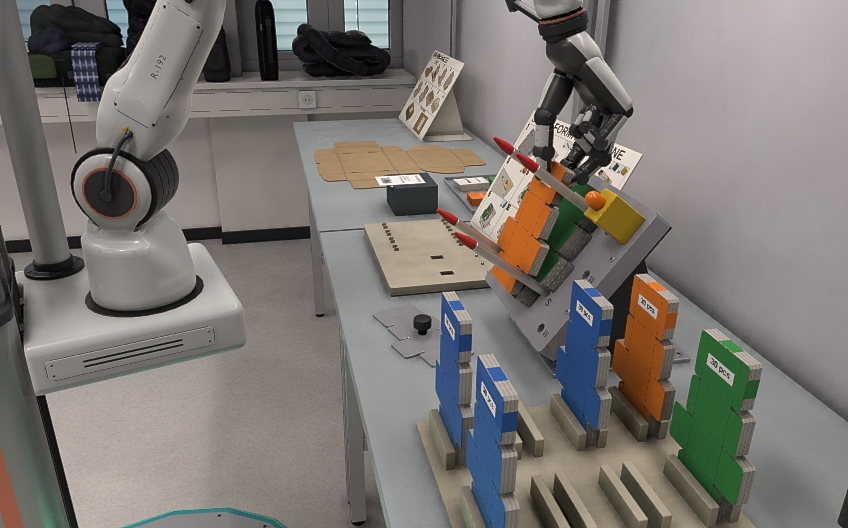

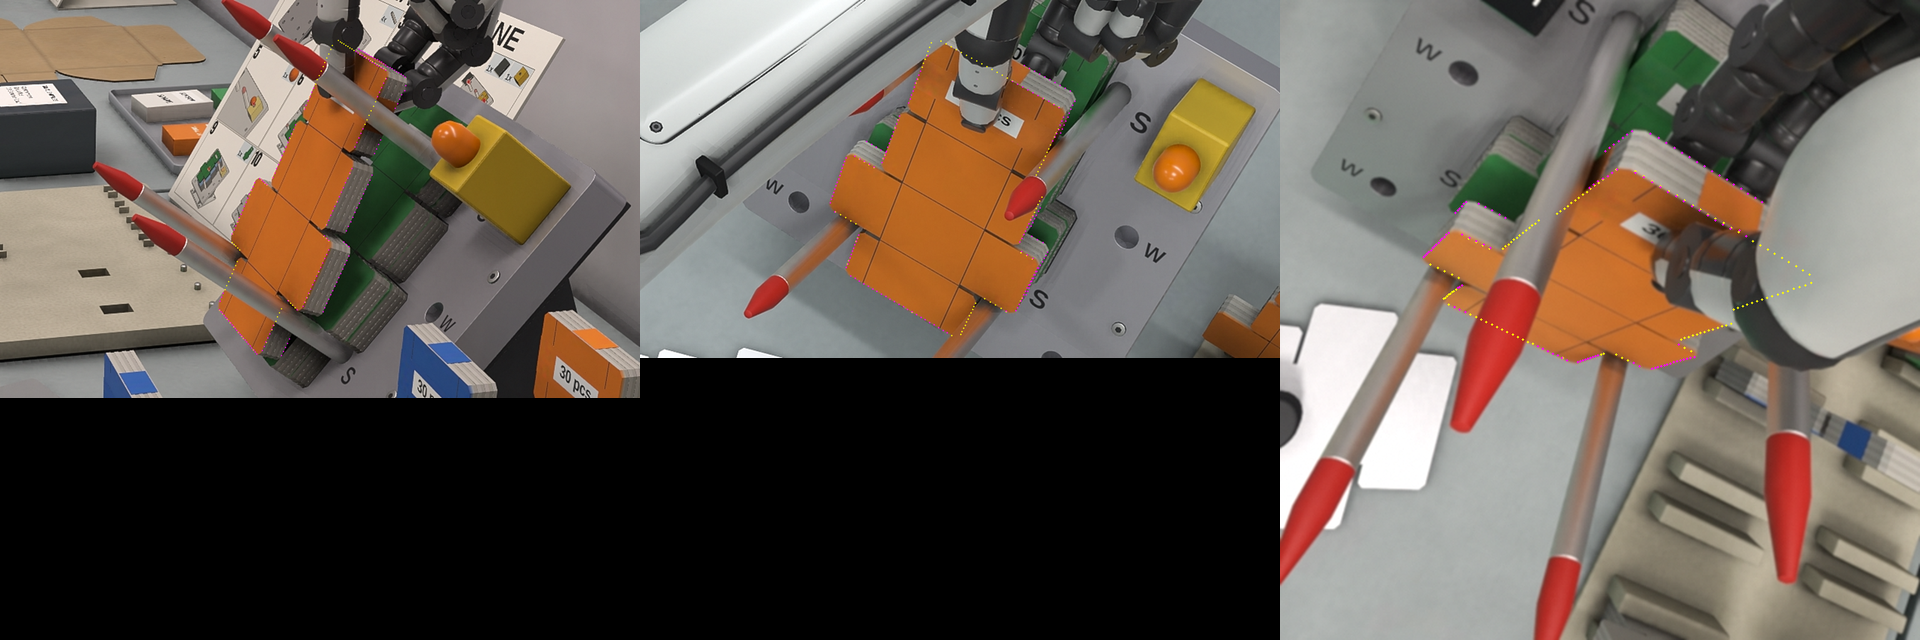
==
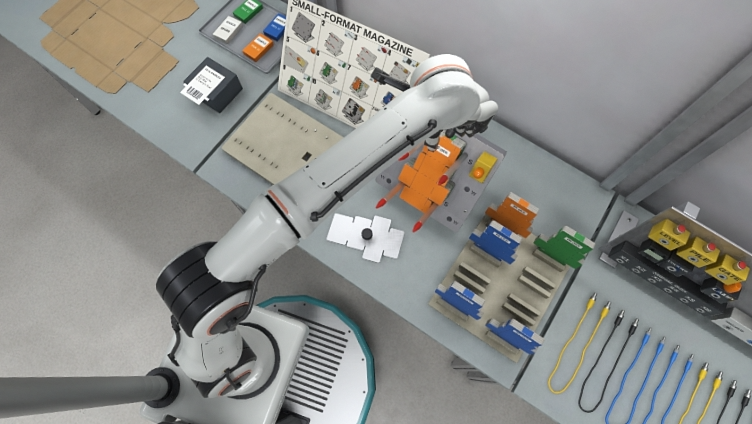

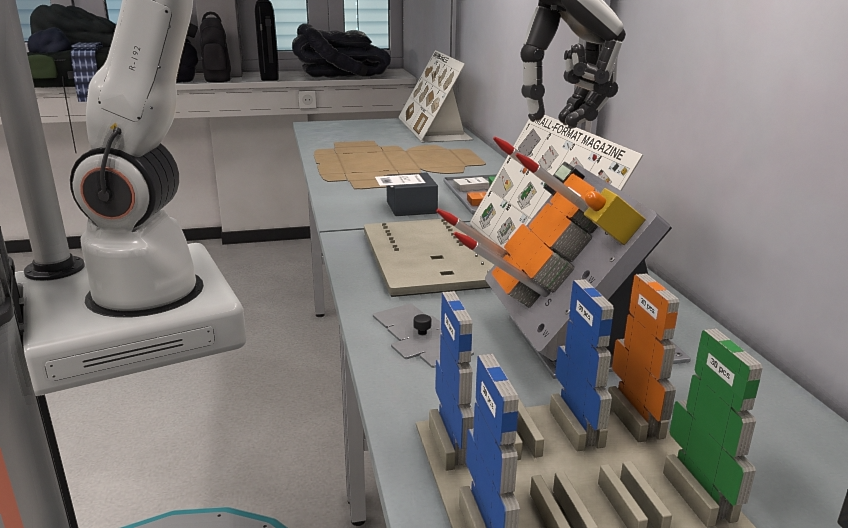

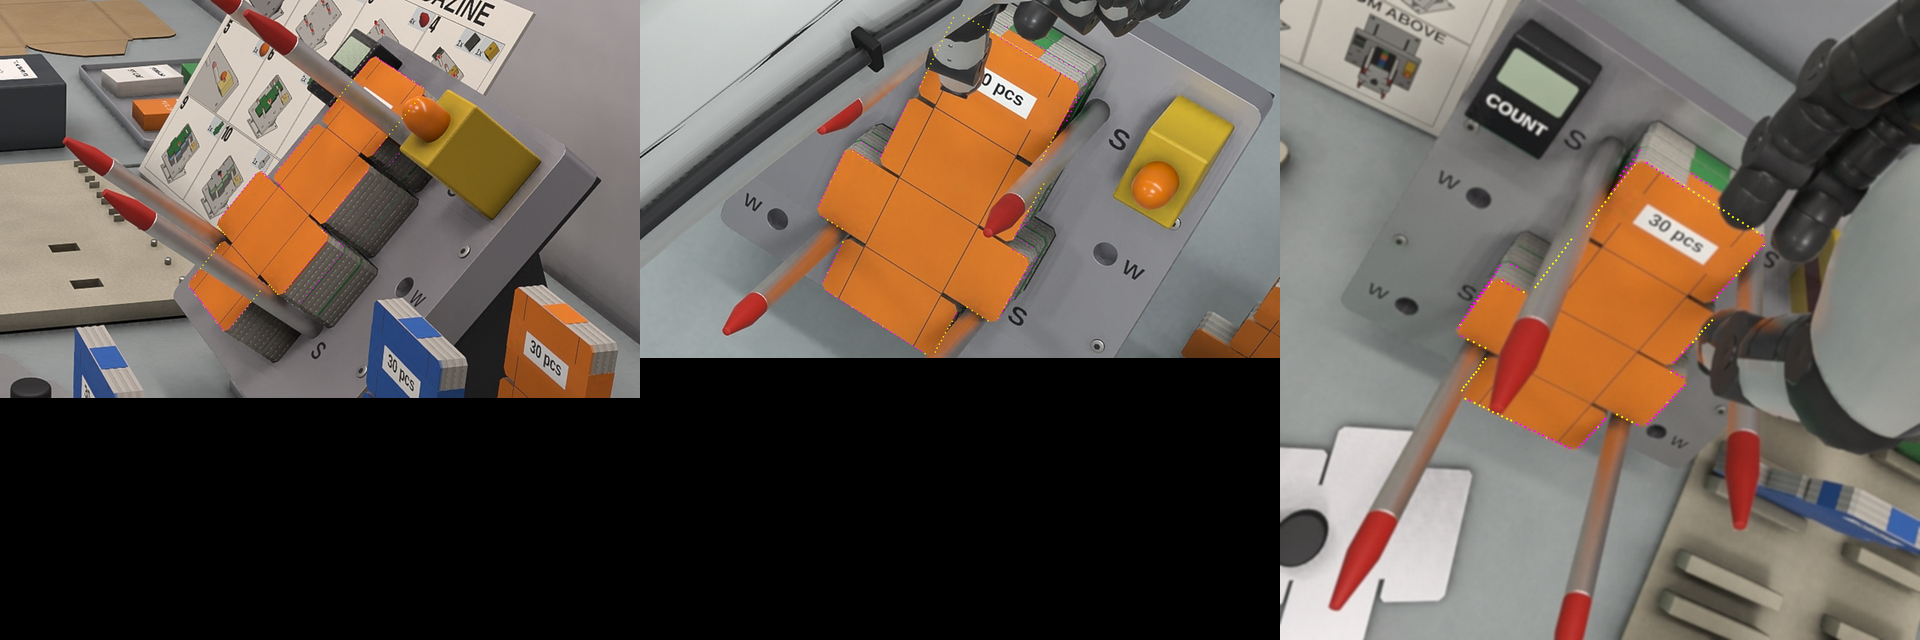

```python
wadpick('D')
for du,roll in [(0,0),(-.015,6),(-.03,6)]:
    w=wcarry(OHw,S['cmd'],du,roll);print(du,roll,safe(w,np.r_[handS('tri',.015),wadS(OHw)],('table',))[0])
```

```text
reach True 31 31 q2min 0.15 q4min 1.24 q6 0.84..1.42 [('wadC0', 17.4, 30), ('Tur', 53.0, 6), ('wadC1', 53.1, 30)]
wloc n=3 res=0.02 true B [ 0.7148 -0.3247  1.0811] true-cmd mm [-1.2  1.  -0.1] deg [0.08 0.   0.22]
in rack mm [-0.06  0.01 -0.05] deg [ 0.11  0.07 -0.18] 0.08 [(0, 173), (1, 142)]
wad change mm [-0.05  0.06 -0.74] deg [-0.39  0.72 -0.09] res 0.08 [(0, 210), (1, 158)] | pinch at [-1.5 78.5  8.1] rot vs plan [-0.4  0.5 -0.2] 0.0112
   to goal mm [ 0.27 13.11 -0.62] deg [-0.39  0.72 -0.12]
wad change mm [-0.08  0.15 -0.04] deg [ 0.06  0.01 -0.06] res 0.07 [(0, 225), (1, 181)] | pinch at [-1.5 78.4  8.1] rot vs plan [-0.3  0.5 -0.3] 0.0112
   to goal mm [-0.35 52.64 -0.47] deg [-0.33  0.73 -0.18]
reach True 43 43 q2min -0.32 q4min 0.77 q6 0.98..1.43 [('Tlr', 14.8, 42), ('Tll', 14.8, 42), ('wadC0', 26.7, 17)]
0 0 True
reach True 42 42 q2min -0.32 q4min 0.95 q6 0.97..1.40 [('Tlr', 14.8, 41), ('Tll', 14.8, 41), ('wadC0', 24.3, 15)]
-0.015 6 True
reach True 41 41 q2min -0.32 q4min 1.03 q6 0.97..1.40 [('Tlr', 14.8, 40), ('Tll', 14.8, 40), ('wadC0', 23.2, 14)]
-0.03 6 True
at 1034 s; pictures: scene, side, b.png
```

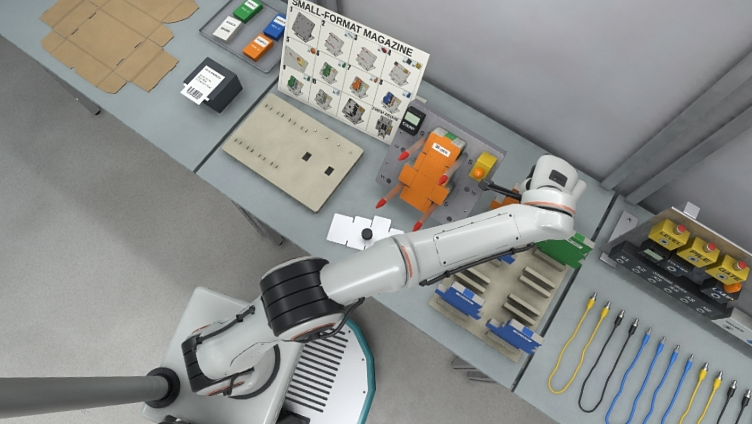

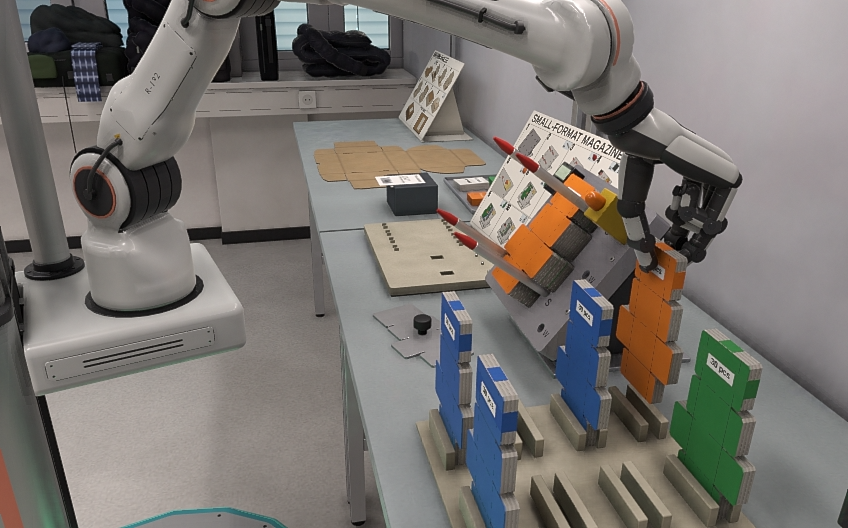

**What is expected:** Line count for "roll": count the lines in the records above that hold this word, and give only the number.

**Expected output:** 2